Speaking with this newspaper over the weekend, a CH&PA official noted the squatters were warned at least six times to desist from building homes along the reserve before the team moved against them.
“Those persons were well aware that they were building in violation of the CH&PA regulations. They were warned repeatedly but ignored the warnings. The CH&PA had even put a sign there warning them but they took down the sign and threw it away.”
Notices were also reportedly sent to the squatter, but they failed to comply.
The officer also said that the structures that were torn down were unoccupied. Two that had occupants, including women, were not demolished, and the persons who erected the structures have reportedly promised to move by today.
Meanwhile, the official noted that the demolition exercise did not involve the use of any force.
In addition, the CHPA team removed tools and a generator from one of the demolished structures, since they felt that the items would have been stolen had they remained there. The owner of the equipment has promised to uplift them today, the official stated.
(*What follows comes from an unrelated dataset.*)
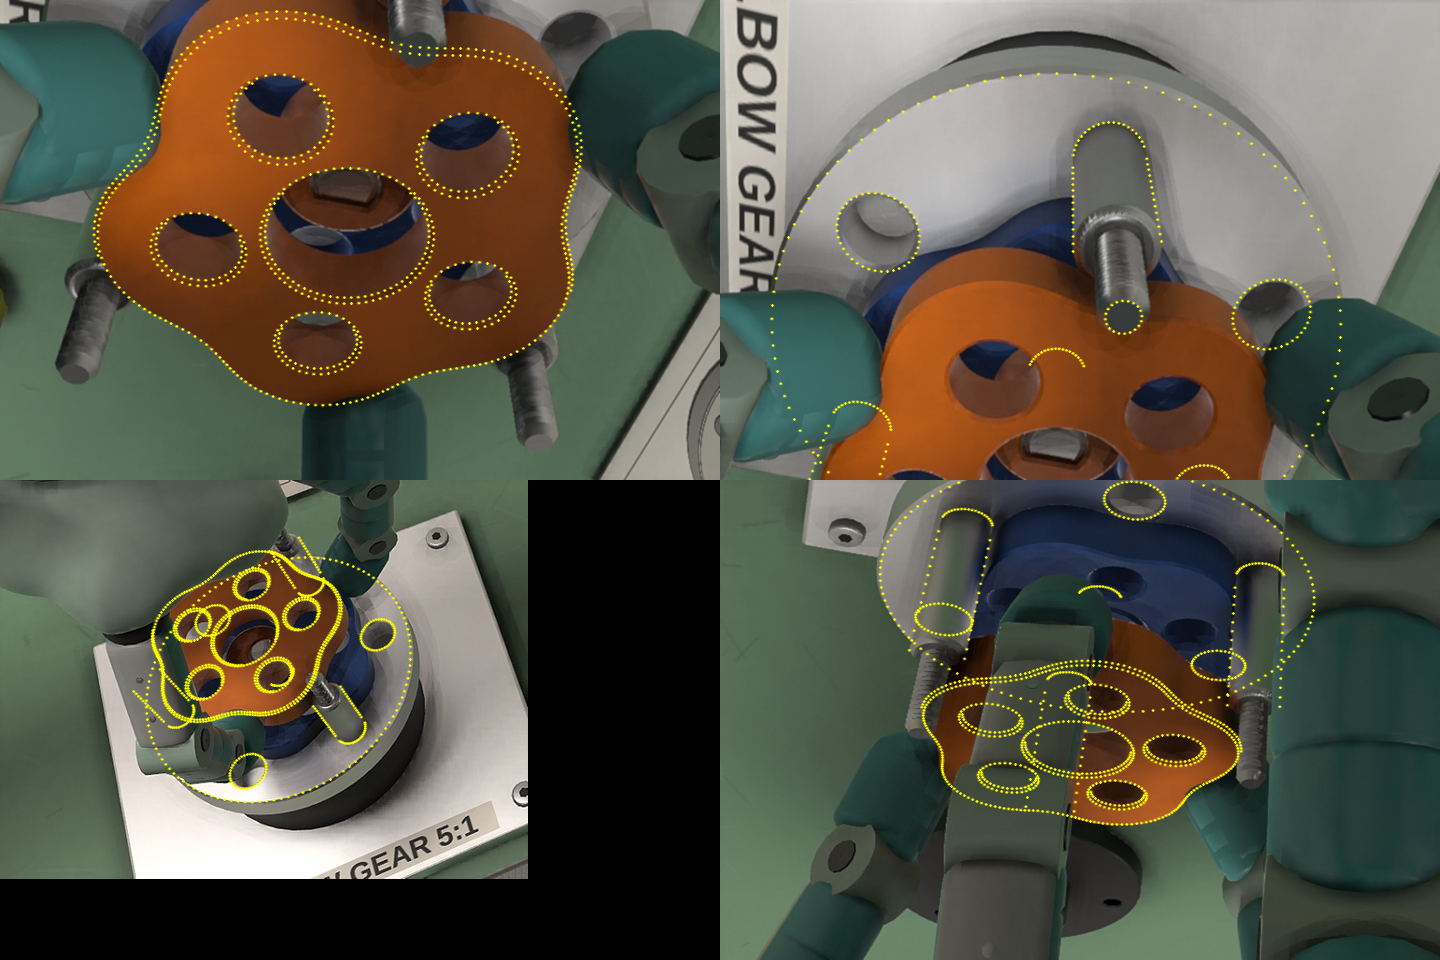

“It was simple demolition exercise. No one was armed and nobody was hurt,” the official said.
“We went to there with regular tools required to conduct a demolition and as far we are aware, there was no need for added security.”
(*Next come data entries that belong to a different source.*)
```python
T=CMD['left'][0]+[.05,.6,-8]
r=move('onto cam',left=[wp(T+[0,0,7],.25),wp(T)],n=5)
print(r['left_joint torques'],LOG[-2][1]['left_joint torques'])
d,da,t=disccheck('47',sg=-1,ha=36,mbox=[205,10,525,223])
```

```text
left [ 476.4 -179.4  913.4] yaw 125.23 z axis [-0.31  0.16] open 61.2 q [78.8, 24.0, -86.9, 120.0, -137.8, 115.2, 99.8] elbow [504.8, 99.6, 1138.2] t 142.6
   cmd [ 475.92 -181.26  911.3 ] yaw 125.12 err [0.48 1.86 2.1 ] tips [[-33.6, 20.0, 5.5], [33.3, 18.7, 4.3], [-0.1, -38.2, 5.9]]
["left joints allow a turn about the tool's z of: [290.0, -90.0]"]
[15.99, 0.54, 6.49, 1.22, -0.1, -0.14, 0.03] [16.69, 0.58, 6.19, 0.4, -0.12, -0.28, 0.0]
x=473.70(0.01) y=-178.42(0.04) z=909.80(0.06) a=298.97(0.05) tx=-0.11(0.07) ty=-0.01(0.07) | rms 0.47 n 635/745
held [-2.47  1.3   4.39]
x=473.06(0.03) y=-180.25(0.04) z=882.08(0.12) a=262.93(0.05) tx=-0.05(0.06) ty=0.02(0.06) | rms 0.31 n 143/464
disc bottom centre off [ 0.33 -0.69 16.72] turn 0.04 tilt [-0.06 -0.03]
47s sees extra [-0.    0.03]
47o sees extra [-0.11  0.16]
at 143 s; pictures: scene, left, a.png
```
According to the official, the CH&PA has been monitoring the situation at Anna Catherina for some time.
“We have been monitoring the situation. In some situations, we assess and know that we would need the help of the police before conducting a safe demolition exercise. However, this was not the case, with Anna Catherina, the people there are not violent or aggressive so there was no need for that kind of back up.
There was absolutely no use for force…”
The official was responding to reports that the CHPA team, armed with crowbars and a sledgehammer stormed into the homes, and driven the occupants out without providing a shred of evidence that they were in fact from CH&PA.
The squatters claimed that in addition to destroying six wooden structures, the crew also damaged a number of household appliances in the process.
And in one instance, a resident claimed that a piece of wood fell and injured a child. However, officials attached the CH&PA vehemently denied the reports.
In her 2017 budget presentation, then Minister in charge of Housing Valerie Patterson noted that over the years, the CH&PA has consistently confronted situations of squatters across the country.
Patterson said that while some persons squat out of desperation, others do it as a means of economic gain.
“The latter group will go and occupy a parcel of land; erect a structure and then rent it, in some instances, for as much as $30,000 per month.”
To combat this, the Agency had decided on a menu of measures, which were recommended by the community leaders. Among the recommendation, Patterson said a Joint Anti-Squatting Taskforce was to be formed with other major stakeholders.
Additionally, the Minister had noted that discussions had been ongoing regarding the development of approximately 1,148 lots at various Plantations to alleviate the problem with squatting.
“Cummings Lodge and Industry for the possible relocation of squatters from Constituencies 5 and 6 Reserves, as well as from other zero tolerance areas in Georgetown and its environs. The intervention cost an estimated investment of G$2.65 billion for infrastructure development.”
Notwithstanding that, the Minister reported that for the previous year, 405 lots were formally allocated to squatters after payments were made (approximately 2,025 beneficiaries); 190 persons paid at least 50% of the cost of their lots and signed to commence processing for their titles, while 290 titles were already issued to persons in areas under regularisation.